As parents, we are expected to know what is best for our children. We are cast into this omnipotent role of the “all knower” and we often take this position on and forget we may not always know what is best.
I began to see how I knew what was best from my perspective and beliefs and yet when I began to question this I could clearly see my daughter was separate from me and had her own GPS.
At first, this was daunting because it meant stepping out of the role I had created for myself of the “knows whats best, mom”. It was shaky ground to open to the truth which was I wasn’t required to know what was best. I could actually come alongside my daughter as she began to discover what was best for her.
To do this, required a new way of parenting. I had set myself up in my daughter’s eyes as the one who gave her permission, the one who told her what to do and when to do it and the one who let her do what she wanted or didn’t.

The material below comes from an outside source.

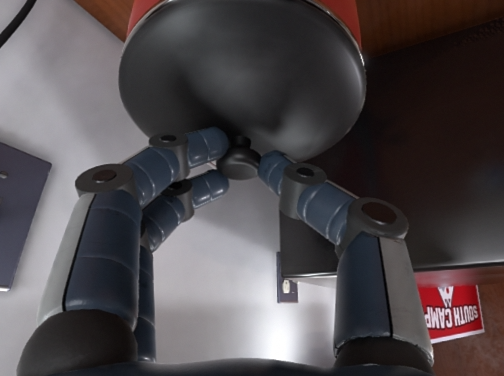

As I deepened my inquiry I realized I was not creating a ground for her to know herself but an outside force which dictated who and what she was. This was a bit shocking at first because clearly, I wanted to raise a daughter who had her own mind and knew herself since this had been so hard for me to experience due to my upbringing.
I slowly began to soften inside around needing to know and began to ask my daughter questions about her experience instead of projecting mine onto her.
When she would ask me for something instead of saying yes or no I would say, “I don’t know, what do you think?” It was powerful to hear her knowing even when it didn’t match with mine. It also supported her in going inside to see what her body or mind was up to and what it actually wanted vs pleasing me.